Prologue
New Mexico Territory, 1883
Damned if life wasn’t full of downright pathetic ironies.
Jack Ketchum drew in deep on his cigarette and pondered why it had to come to this. A son hunting down his own father. Kin exacting justice from kin.
Blood against blood.
He squinted through a swirl of slowly exhaled smoke. A grim blanket of sadness settled over his shoulders, weighing him down with regret. Until he reminded himself that Sam Ketchum needed saving from himself. And if Jack didn’t save him, no one would.
He shivered and thought fleetingly of the hour. Had to be midnight, at least. Probably later. The air’s chill had seeped into his bones, and he craved the warmth and comfort of the small apartment he kept in Colorado.

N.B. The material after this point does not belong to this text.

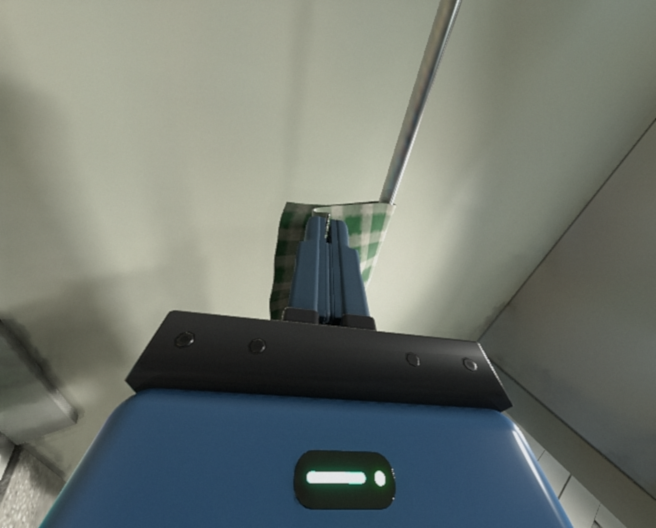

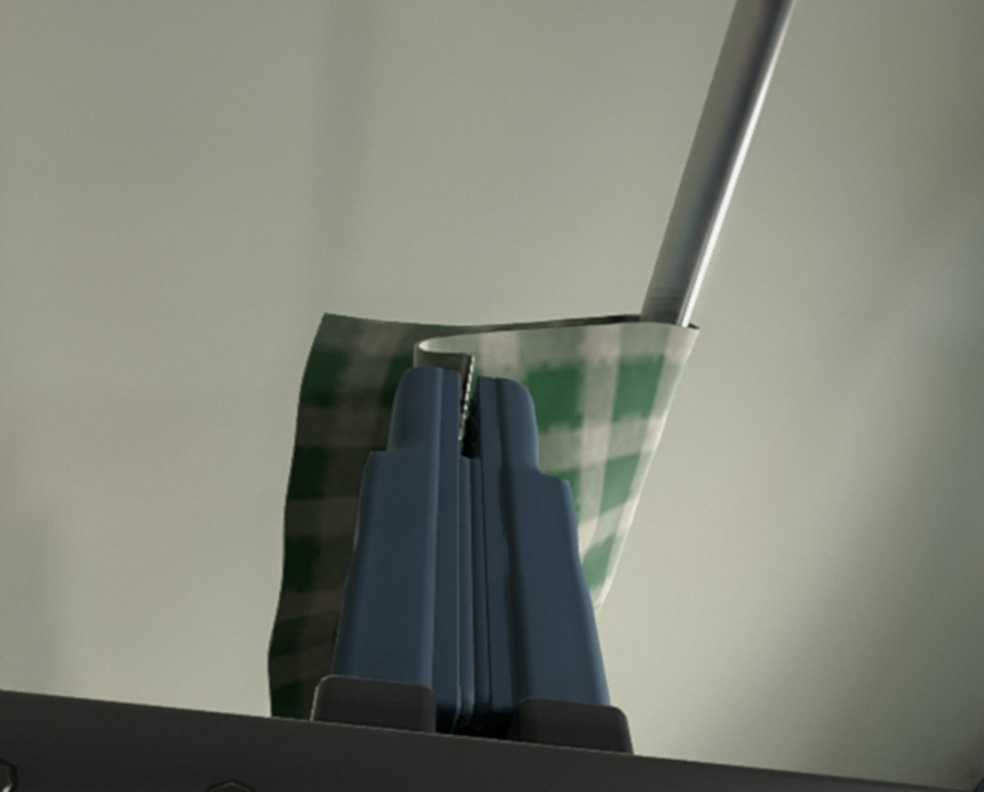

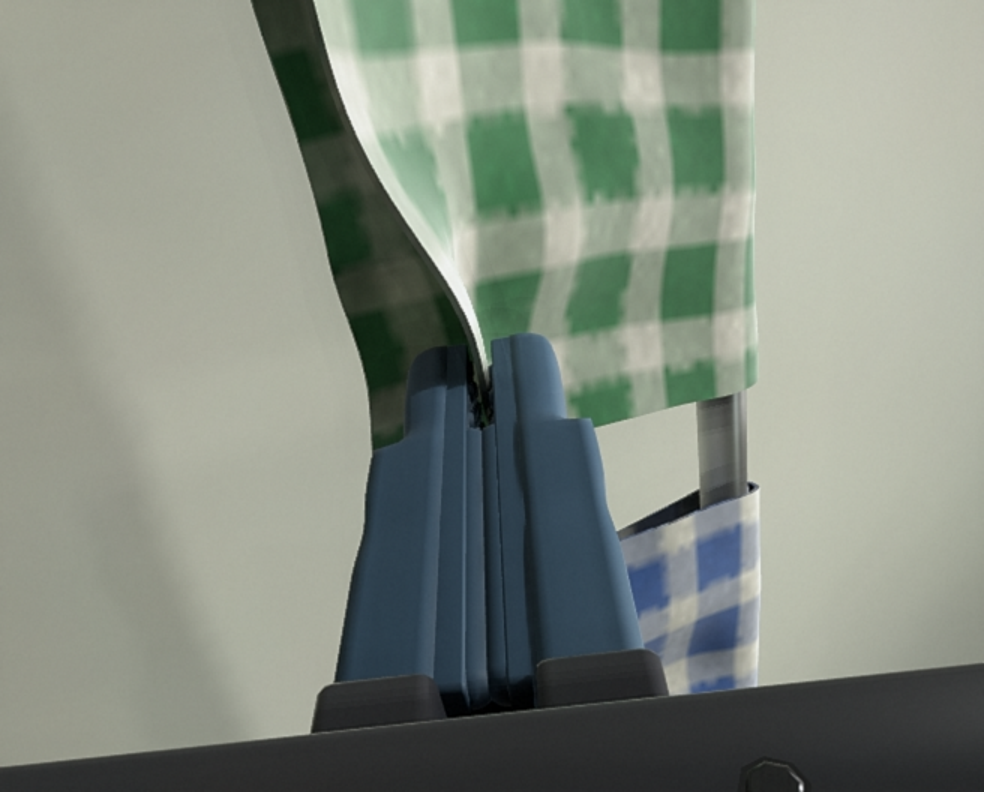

Unfortunately, partaking in those comforts wasn’t going to happen anytime soon. Comforts far different than the life his father had chosen. A life on the run. An outlaw’s life. Hiding out somewhere deep in the rugged Sierra Grande Mountains, protected by a night so black, so thick, it seemed no posse could ever find him.
But Jack would. He had to. Or else it’d just be a matter of time until his father wound up dead.
Sam Ketchum would find it mildly amusing his only son had turned lawman. That Jack rode with men determined to arrest him and his brother, Tom “Black Jack” Ketchum. Along with their gang, the pair had made a reputation for themselves robbing trains, banks and anything else loaded with loot ripe for taking. For too long, their greed had hurt innocent people and ruined countless lives – including Jack’s and the one woman who meant the world to him. His mother.
Like it or not, Sam would have to accept the time had come for it all to end.
Somehow.
Jack studied the glowing tip of his cigarette. The ‘somehow’ part scared him, and the longer it took for Jack and the posse to track the gang down, the more likely it’d be the outlaw brothers would catch wind of it, then who knew which rock they’d hide under? Or where?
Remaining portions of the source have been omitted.